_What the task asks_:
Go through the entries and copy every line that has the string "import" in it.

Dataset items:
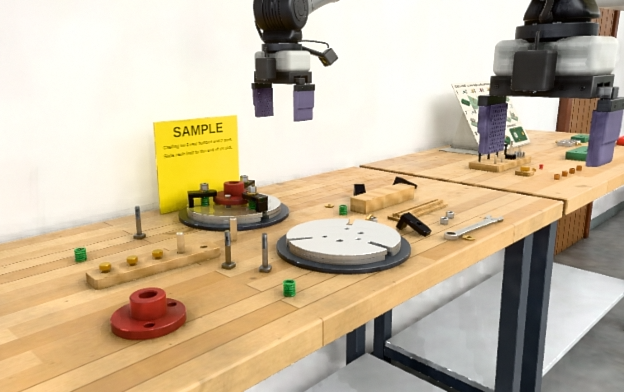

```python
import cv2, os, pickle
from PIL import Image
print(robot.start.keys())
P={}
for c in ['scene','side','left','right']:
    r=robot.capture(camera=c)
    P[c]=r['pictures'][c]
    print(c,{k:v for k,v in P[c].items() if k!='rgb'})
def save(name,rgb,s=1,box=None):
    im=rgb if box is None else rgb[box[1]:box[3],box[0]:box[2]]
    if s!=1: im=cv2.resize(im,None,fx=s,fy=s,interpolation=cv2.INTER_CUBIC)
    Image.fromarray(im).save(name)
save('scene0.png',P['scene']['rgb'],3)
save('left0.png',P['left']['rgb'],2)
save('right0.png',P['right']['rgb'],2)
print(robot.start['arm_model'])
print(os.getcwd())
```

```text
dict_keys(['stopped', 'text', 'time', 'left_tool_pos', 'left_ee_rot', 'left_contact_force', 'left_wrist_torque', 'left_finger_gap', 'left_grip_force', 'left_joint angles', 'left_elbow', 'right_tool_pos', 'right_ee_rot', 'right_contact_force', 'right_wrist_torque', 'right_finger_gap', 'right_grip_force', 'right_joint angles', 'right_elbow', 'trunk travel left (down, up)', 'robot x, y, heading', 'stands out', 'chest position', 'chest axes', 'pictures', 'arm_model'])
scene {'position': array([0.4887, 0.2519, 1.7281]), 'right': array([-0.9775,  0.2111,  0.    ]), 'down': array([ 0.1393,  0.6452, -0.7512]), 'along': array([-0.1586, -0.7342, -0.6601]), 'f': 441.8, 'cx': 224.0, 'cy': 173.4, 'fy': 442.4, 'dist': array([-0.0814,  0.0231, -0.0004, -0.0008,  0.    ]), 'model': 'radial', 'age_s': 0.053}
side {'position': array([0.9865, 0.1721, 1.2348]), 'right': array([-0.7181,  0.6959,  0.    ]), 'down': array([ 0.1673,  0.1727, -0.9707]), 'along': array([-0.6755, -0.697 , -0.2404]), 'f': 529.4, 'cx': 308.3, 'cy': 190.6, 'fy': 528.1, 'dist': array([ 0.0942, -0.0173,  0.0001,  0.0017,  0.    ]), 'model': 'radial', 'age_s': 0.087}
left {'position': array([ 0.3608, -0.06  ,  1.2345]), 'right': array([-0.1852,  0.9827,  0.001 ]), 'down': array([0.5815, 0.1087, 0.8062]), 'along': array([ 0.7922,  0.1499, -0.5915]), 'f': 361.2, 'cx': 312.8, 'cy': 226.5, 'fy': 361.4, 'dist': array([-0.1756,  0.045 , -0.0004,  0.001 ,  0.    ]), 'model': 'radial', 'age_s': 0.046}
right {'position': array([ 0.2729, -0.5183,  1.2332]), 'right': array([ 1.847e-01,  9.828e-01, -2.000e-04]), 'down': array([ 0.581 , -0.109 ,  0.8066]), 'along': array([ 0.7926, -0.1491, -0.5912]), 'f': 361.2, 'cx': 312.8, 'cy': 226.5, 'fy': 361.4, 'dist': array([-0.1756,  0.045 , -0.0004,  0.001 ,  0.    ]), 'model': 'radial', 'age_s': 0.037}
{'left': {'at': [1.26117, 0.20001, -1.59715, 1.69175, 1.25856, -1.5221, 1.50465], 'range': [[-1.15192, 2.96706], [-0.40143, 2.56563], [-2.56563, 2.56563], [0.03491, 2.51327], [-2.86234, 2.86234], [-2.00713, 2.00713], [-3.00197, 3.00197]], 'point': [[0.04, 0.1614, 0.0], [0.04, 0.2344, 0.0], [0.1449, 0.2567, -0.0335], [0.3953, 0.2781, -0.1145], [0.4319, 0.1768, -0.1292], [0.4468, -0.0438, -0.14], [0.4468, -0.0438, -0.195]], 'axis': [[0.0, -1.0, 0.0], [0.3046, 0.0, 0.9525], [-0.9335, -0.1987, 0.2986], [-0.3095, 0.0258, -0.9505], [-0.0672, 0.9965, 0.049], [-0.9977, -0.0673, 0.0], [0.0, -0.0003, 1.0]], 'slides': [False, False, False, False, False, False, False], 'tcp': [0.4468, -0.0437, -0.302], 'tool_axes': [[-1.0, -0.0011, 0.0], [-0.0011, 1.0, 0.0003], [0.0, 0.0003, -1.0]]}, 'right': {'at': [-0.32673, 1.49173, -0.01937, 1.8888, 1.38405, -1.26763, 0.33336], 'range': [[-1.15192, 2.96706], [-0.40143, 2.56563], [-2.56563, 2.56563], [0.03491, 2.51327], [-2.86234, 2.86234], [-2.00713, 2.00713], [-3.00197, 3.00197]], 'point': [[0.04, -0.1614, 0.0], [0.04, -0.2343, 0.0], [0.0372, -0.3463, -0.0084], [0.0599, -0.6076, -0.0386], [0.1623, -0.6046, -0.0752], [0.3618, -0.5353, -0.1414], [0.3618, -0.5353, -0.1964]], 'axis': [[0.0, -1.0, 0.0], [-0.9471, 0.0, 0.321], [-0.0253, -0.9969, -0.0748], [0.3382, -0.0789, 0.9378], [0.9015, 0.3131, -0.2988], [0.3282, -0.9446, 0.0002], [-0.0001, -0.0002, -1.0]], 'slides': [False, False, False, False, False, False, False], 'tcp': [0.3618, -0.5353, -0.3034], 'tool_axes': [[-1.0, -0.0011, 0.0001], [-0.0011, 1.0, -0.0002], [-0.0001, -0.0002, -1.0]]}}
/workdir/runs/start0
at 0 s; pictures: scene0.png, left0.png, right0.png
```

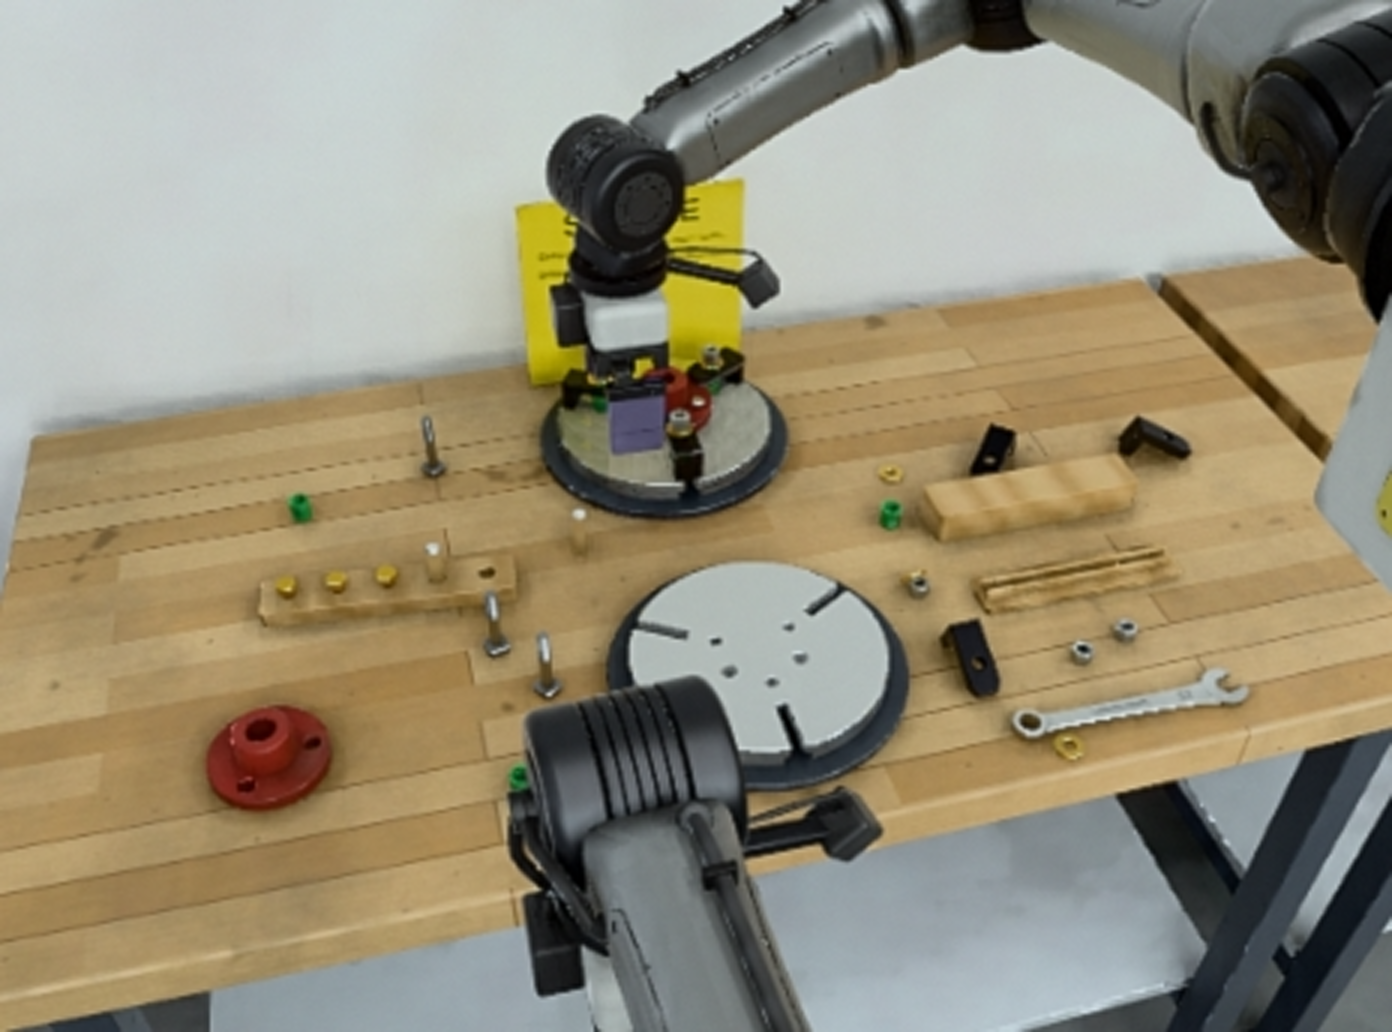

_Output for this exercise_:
import cv2, os, pickle
from PIL import Image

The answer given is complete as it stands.